If, like me, you gravitate toward drier Champagnes with laser focus, then you will love the wines of Veuve Fourny. Their old Chardonnay vines suck up the chalky essence of the premier cru slopes of Vertus, and their winemaking is all about preserving the magic of their terroir without artifice. They refuse to inoculate, add no sulfur throughout the vinification process, work with very low dosages, and bottle their creations unfined and unfiltered—rare feats in the world of wine, and virtually unheard of in Champagne. No need to wait for the perfect moment to enjoy a bottle; popping the cork on their Blanc de Blancs is a special occasion unto itself!
Champagne Veuve Fourny & Fils is relatively new to the KLWM portfolio, although it has been an active family domaine since 1856. The estate is located in prestigious Côte des Blancs, in the premier cru village of Vertus, giving them the rare opportunity to grow Pinot Noir as well as Chardonnay. Brothers Charles-Henry and Emmanuel sustainably farm nearly nine hectares of vineyards, carrying on the family tradition since 1993. All of their vineyards are farmed according to the same meticulous practices and principles, with each parcel vinified individually. Veuve Fourny produces classic grower Champagne, raising pedigreed fruit, adhering to high standards, and hand-crafting wines that showcase the chalky terroir of Vertus.
True Champagne must not only sparkle, but also must come from grapes grown in the Champagne region of France and be made using méthode champenoise—a process that involves prolonged aging of the wine as well as a bottle fermentation used to add the sparkle to the finished product. Though wine has been made in this region since at least the 5th century, Champagne as we now know is a relatively new creation. It wasn’t until the 19th century that sparkling wine production took hold on a large scale in much part due to improvements in the strength of glass for bottles and the embrace of French nobility of the sparkling wines of the region.
Only three grape varieties may be used to make Champagne: Chardonnay, Pinot Noir, and Pinot Meunier. The chalk-heavy soils not only provide complexity and texture to the finished wine, but also act as a natural humidifier thus keeping the vine’s roots warm during colder months of the year. There are grand cru and premier cru designated vineyard areas but unlike Burgundy, there are few lieu-dit vineyards (though in recent years there has been a greater interest in producing vineyard specific Champagnes).
Kermit’s first foray into the region came in 1981 when he began importing the wines of J. Lassalle and Paul Bara—two producers whose wines we still import. In the mid 2000s, Kermit began importing the wines of Veuve Fourny et Fils.
Of Champagne, Kermit says, “You might be surprised to learn that I don’t like a goût de terroir to dominate the taste of Champagnes. If it dominates, you lose finesse. I want some, obviously—but only enough to keep things interesting.”
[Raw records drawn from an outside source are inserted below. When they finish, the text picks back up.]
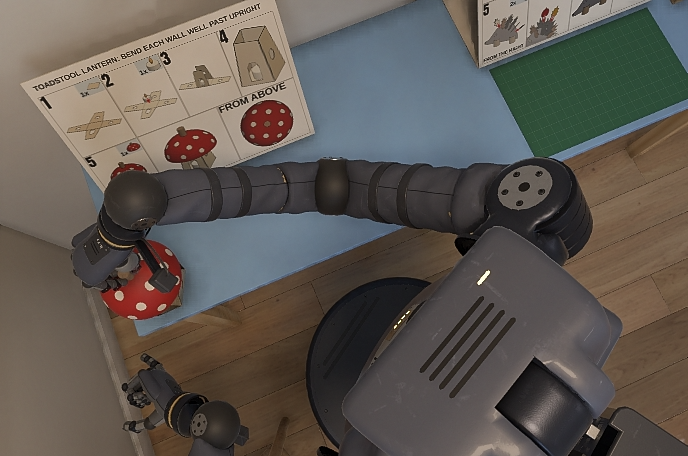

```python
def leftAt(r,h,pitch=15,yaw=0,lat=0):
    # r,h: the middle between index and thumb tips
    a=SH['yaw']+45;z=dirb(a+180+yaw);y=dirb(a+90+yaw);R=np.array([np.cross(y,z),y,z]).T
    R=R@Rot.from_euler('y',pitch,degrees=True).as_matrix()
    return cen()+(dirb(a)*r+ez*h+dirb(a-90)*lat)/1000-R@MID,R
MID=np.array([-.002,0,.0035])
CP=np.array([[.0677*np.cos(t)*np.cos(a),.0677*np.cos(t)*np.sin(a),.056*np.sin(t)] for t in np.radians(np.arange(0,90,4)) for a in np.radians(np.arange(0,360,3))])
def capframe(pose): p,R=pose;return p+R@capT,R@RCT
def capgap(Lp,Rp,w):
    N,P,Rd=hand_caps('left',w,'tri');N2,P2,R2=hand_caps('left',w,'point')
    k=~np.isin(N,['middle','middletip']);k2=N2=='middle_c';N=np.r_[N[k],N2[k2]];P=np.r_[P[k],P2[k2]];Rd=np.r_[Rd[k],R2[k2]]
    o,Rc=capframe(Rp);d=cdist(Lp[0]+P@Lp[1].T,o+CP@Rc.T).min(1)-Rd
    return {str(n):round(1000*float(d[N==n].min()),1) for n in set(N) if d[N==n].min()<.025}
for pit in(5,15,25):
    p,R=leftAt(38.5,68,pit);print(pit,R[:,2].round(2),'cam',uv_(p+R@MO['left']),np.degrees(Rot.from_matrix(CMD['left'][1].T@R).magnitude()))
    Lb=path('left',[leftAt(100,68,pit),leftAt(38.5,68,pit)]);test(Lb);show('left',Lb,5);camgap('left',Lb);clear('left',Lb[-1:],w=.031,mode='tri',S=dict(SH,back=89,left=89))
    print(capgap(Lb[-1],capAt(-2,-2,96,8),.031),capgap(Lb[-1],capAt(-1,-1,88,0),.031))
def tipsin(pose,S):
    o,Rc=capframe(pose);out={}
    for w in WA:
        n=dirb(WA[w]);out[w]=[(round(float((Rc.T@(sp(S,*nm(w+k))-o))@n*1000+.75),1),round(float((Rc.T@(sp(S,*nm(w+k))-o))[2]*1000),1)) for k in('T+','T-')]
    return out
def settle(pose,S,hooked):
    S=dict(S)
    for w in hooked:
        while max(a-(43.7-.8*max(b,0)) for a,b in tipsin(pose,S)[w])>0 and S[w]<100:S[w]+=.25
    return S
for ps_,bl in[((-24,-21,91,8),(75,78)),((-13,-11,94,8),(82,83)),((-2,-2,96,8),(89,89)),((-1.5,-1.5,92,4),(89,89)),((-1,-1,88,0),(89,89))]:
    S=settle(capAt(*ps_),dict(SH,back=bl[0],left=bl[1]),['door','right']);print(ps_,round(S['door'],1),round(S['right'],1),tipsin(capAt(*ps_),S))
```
I want you to realize once and for all: Even the winemaker does not know what aging is going to do to a new vintage; Robert Parker does not know; I do not know. We all make educated (hopefully) guesses about what the future will bring, but guesses they are. And one of the pleasures of a wine cellar is the opportunity it provides for you to witness the evolution of your various selections. Living wines have ups and downs just as people do, periods of glory and dog days, too. If wine did not remind me of real life, I would not care about it so much.